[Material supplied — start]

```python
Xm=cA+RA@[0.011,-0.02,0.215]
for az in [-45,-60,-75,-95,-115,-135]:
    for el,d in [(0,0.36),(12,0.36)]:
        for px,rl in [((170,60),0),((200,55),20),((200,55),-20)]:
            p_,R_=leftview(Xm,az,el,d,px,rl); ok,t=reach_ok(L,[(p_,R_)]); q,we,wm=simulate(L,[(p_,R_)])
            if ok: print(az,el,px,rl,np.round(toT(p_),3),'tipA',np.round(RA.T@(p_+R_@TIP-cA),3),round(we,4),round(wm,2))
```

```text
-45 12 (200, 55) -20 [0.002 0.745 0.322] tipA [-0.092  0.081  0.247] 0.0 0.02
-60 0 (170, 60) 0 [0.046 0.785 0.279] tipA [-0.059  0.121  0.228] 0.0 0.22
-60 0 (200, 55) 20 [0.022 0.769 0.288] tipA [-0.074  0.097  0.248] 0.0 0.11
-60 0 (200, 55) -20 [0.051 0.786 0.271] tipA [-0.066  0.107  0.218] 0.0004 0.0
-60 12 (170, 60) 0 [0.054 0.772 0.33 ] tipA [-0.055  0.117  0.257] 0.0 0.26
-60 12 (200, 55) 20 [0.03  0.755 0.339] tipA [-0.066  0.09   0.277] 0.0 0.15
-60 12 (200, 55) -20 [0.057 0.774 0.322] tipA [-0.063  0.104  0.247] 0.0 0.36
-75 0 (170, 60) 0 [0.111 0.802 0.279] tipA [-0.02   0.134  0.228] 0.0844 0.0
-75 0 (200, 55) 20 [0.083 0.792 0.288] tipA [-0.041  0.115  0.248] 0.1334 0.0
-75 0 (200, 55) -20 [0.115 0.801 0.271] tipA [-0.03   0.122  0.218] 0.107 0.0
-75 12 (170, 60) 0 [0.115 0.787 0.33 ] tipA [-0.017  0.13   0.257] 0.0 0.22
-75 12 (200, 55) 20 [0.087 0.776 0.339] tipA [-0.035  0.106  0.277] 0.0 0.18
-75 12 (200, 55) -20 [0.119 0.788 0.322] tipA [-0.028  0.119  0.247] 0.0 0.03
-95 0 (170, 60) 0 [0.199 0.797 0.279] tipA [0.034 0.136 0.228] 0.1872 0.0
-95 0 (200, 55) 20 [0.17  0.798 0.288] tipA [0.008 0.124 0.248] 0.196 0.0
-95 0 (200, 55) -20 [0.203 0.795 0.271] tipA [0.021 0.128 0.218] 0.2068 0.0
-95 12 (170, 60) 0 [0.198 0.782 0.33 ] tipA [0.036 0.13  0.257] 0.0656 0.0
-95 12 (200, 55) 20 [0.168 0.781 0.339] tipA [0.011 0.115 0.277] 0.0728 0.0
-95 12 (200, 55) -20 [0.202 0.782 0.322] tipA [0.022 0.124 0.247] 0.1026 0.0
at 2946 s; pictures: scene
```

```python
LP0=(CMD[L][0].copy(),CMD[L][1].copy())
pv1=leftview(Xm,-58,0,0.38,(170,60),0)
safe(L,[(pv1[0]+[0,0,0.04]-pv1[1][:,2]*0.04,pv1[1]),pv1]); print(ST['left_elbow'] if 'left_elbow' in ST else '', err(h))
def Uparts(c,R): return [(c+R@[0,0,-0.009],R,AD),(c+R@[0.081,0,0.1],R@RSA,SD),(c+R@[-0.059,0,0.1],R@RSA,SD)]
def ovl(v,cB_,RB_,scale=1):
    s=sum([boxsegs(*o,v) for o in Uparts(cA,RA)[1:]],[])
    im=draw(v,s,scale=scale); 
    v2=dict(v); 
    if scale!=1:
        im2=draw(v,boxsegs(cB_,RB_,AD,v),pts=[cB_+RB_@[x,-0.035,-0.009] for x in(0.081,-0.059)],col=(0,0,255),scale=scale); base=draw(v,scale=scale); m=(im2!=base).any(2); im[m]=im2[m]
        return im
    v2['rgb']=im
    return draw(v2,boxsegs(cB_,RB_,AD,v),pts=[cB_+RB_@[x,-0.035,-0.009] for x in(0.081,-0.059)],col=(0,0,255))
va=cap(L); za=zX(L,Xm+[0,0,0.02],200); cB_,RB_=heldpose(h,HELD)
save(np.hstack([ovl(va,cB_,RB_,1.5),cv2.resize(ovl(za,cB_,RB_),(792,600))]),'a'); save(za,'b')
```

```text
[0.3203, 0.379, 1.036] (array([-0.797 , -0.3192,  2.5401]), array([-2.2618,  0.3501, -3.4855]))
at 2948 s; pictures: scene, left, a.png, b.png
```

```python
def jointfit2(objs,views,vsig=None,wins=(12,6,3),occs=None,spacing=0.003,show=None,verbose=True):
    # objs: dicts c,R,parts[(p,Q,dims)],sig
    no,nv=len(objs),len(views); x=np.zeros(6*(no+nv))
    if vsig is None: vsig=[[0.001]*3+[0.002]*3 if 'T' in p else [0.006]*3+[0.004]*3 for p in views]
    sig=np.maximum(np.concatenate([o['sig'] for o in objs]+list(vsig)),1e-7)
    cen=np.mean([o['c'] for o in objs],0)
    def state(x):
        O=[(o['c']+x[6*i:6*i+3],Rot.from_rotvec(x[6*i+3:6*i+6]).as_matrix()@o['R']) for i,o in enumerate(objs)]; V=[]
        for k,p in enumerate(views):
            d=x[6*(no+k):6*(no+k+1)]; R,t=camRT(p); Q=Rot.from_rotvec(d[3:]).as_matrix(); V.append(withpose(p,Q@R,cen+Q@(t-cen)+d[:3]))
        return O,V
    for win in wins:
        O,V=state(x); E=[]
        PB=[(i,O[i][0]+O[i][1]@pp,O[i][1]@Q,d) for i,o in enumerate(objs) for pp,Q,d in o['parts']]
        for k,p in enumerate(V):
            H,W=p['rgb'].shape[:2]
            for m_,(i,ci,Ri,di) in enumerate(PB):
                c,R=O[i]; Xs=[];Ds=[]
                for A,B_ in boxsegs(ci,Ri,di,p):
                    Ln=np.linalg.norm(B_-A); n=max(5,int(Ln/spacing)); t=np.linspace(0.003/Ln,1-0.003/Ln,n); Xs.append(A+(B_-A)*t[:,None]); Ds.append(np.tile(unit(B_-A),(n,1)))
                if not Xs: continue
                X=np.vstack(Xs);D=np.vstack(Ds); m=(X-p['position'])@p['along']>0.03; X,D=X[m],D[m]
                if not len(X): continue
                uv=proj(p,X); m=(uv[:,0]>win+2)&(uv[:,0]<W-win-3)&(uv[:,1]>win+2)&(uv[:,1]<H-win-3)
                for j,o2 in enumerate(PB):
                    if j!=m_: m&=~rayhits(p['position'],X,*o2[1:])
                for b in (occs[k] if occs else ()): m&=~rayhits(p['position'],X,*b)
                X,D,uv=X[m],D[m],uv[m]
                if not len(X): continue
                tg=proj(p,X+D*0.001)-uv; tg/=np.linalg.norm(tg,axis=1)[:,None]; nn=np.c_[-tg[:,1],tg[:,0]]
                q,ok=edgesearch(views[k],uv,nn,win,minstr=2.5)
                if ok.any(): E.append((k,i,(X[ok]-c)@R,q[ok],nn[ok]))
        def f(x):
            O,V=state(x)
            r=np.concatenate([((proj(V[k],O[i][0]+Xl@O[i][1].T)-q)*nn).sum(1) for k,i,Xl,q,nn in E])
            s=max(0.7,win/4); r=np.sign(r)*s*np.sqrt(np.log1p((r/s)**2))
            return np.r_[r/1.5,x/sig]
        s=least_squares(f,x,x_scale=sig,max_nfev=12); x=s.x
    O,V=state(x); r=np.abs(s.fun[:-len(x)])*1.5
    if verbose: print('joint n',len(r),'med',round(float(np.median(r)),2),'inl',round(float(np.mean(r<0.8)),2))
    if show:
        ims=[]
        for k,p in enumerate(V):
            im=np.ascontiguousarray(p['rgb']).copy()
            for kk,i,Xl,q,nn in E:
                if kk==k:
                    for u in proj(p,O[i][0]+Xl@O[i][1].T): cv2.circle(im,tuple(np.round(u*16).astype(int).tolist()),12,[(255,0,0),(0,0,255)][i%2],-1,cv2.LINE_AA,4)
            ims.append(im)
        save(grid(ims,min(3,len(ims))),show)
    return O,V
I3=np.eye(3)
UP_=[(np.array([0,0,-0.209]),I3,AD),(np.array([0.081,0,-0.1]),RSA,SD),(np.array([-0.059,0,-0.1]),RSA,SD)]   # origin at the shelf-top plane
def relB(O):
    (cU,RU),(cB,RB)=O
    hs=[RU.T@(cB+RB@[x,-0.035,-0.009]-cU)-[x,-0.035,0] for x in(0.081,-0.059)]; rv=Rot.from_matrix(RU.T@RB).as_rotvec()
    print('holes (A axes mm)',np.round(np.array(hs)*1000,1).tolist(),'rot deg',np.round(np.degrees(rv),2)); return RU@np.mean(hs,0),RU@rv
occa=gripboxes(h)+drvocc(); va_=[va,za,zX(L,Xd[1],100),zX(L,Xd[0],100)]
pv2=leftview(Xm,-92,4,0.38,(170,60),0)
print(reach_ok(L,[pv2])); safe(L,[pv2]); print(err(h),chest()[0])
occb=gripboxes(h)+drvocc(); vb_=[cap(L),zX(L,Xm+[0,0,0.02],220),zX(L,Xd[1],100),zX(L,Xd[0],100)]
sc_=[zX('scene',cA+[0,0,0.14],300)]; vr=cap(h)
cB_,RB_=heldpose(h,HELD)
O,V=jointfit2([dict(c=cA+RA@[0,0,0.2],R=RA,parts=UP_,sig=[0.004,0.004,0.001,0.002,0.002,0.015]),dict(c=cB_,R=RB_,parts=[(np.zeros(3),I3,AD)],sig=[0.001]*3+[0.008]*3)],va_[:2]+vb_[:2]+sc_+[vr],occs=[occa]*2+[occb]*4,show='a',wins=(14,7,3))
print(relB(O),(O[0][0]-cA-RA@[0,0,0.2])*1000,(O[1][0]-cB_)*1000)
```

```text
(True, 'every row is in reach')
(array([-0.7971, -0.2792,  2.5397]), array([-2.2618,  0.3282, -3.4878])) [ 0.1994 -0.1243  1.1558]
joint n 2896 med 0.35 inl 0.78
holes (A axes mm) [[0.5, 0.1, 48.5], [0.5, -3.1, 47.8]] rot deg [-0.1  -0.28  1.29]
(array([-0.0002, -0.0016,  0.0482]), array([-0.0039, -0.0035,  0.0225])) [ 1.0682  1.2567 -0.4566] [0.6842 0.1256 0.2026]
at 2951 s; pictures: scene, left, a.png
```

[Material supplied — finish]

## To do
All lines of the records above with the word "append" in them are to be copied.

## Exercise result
            d=x[6*(no+k):6*(no+k+1)]; R,t=camRT(p); Q=Rot.from_rotvec(d[3:]).as_matrix(); V.append(withpose(p,Q@R,cen+Q@(t-cen)+d[:3]))
                    Ln=np.linalg.norm(B_-A); n=max(5,int(Ln/spacing)); t=np.linspace(0.003/Ln,1-0.003/Ln,n); Xs.append(A+(B_-A)*t[:,None]); Ds.append(np.tile(unit(B_-A),(n,1)))
                if ok.any(): E.append((k,i,(X[ok]-c)@R,q[ok],nn[ok]))
            ims.append(im)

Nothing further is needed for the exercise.